Department of Biochemistry and Systems Biology, Institute of Systems, Molecular and Integrative Biology, University of Liverpool, L69 7ZB, UK.
Anal Methods. 2022 May 5;14(17):1663-1670. doi: 10.1039/d2ay00219a.
Detecting food adulteration has always been an important task for food safety, especially when grapefruit is the adulterant as components in the juice have undesired interactions with many medicines.
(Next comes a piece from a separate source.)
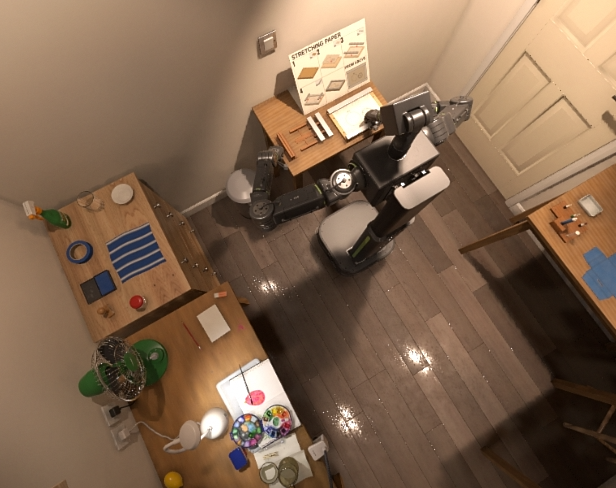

In this study we employed a handheld Raman device to detect adulteration of orange juices with grapefruit juices. Fresh fruits of orange and grapefruit were purchased from five different sources and fruit juices were made using a handheld juicer. The extracted juices were then mixed in a way that concentrations of grapefruit juices varied from 0% to 100% in 5% increments. In order to study the impact of the different sources of the fruits, three different sets of mixtures were prepared based on their spectral similarity and dissimilarity. Raman spectra were collected using a handheld instrument with an excitation laser at 785 nm and data analysed using principal component analysis (PCA), principal component-discriminant function analysis (PC-DFA) and partial least squares regression (PLS-R). PLS-R models were trained and validated on: (i) the full data set from the three different mixture sets, and (ii) each set of the three mixtures separately. The results showed that a good calibration model was obtained using full data which had a coefficient of determination () of 0.81 and a root mean square error of prediction (RMSEP) of 12.5%. Such results were improved when the PLS-R model was trained and validated on the three separate mixture combinations, where the varied from 0.85 to 0.89 and RMSEP varied from 9.9% to 11.6%. Finally, we adopted a two step approach in which a partial least squares for discriminant analysis (PLS-DA) was trained first to classify the three sample sources and then three different PLS-R models were subsequently trained on samples from the same source. This resulted in a of 0.83 and RMSEP of 12.0%. In conclusion, we have demonstrated that Raman spectroscopy can be used as a portable and rapid analytical tool for detecting adulteration of grapefruit juice added to orange juice.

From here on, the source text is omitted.